事務管理(企業活動)(読み)じむかんり(英語表記)office management

日本大百科全書(ニッポニカ) 「事務管理(企業活動)」の意味・わかりやすい解説

事務管理(企業活動)
じむかんり
office management

経営管理一環として、財やサービスの生産に伴って発生する事務作業(情報の作成、収集、分類、記録、伝達、保管、修正、廃棄等)を効果的に遂行するための体系的措置。措置の内容は、経営管理の基本である計画plan、組織organization、統制controlのサイクルに即して体系化される。

 まず事務計画は、必要な事務作業を洗い出し、それらを処理すべき時間的関連を計画化し、この計画を遂行するために必要な資源人員、資金、機器等)を調達し配分することである。事務組織は、事務作業の分担関係と命令報告の経路を設定し、それらを効率的に機能させるために指揮監督の職務権限を明確化して、計画を現実に遂行させることである。事務統制は、事務組織が事務計画に即して所期の目標を達成しているかをチェックし、問題点があればそれを改善し、必要に応じて計画を修正することである。

 視点を変えれば、事務管理には、実体的側面と計量的側面がある。前者は、事務処理の方法や機器、組織やシステムの実態のあり方を改善し革新することである。

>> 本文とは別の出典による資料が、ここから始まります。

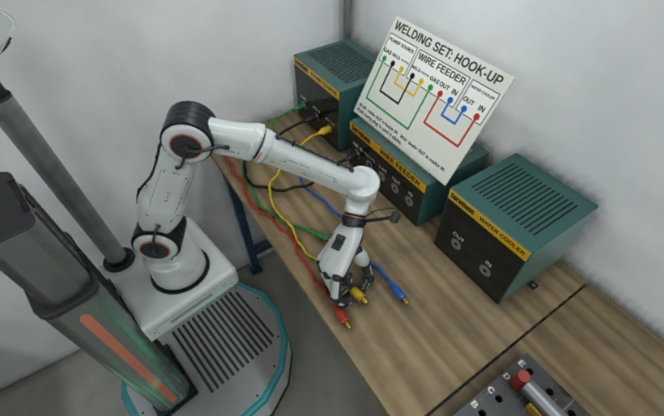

後者は、事務コスト、具体的には事務作業のための労務費や物品費等について、予算と実績を対比してコスト低減に努めることである。両者が補完して、事務の生産性向上が可能になる。

 近代的事務管理は、20世紀初頭の科学的管理とともに始まった。科学的管理は、工場管理shop managementにインダストリアル・エンジニアリングindustrial engineering(IE)を適用することに主たる関心があったが、同じ発想を事務所に適用する形で事務(所)管理(オフィスマネジメントoffice management)が成立した。すなわち初期の事務管理は、生産・販売のような主要業務の補助活動と位置づけた事務作業の合理化が、その目的であった。第二次世界大戦後、事務は情報の視点で理解されるようになり、業務の補助活動を超えて経営者・管理者の意思決定に対する情報提供活動として位置づけられるようになった。これに情報技術information technology(IT)の急速な進歩が加わって、事務管理は業務活動と一体化した情報管理へと変貌(へんぼう)した。その理想は、情報の発生と活用の直結on lineおよび即時real time処理による、情報共有の活動体としてのオフィスオートメーションoffice automation(OA)であるとされるようになる。かくして事務管理という概念は、20世紀的な過去のものとしてほとんど使用されなくなっている。

 なお、法律用語としての事務管理とは、法律上の義務がないにもかかわらず、他人のために物事を処理することである。たとえば、災害で破損した他人の家を頼まれないのに修理するなどであり、民法に規定(697条以下)がある。